Things had been lost that could never be recovered: private nightclubs where you could wear a cocktail dress and smoke with a cigarette holder; a respectful, exciting flirtatiousness; the reciprocal promises of submission and protection. How Henrietta longed to be have someone at her side, a defender, a companion. She had been on her own all her life, not counting La Petite Maman; but how she longed for company, a partner, as one might long for a cup of cocoa on a cold day, or money in the bank.

“I’ve had my eye on you,” he said. “I’ve seen you around, walking into that bank you like to go to.”

And right then a warning bell had gone off in her head. How could it not?

But he said, “I just couldn’t take my eyes off you.”

“Do you really expect me to believe that?” she asked.

“Believe it or not, it’s true,” he said.

She knew it was not true but nothing about flirting had ever been true, had it? The whole point of it was that it was a game. And how could she argue with him? If she did, she would appear needy and desperate, hungry for compliments. Which maybe she was, but she would not allow herself to appear that way.
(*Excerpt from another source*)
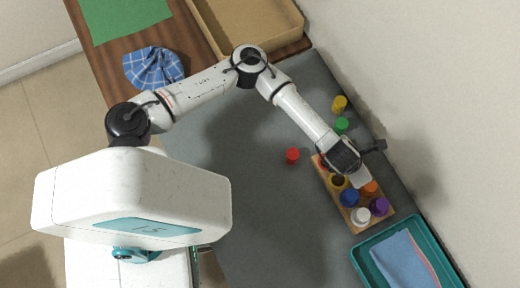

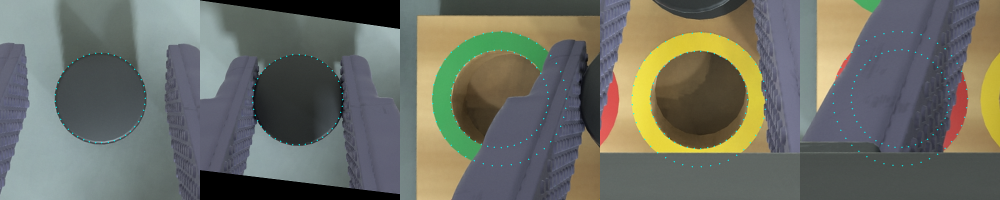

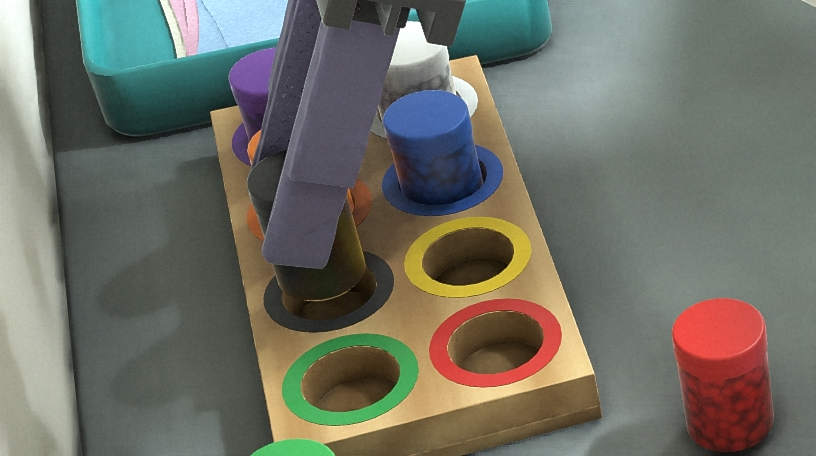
He offered to walk her home. At first she demurred, unsure whether she should let him know where she lived, but then she remembered the speaker system, her friends in the building, his thoughtful tissue, and allowed him to accompany her. She was as liberated as the next woman. When he held out his hand to say good-bye, she looked first at her own, turned it over as if inspecting it for chocolate stains, laughed lightly, and then shook his hand, thanking him sincerely.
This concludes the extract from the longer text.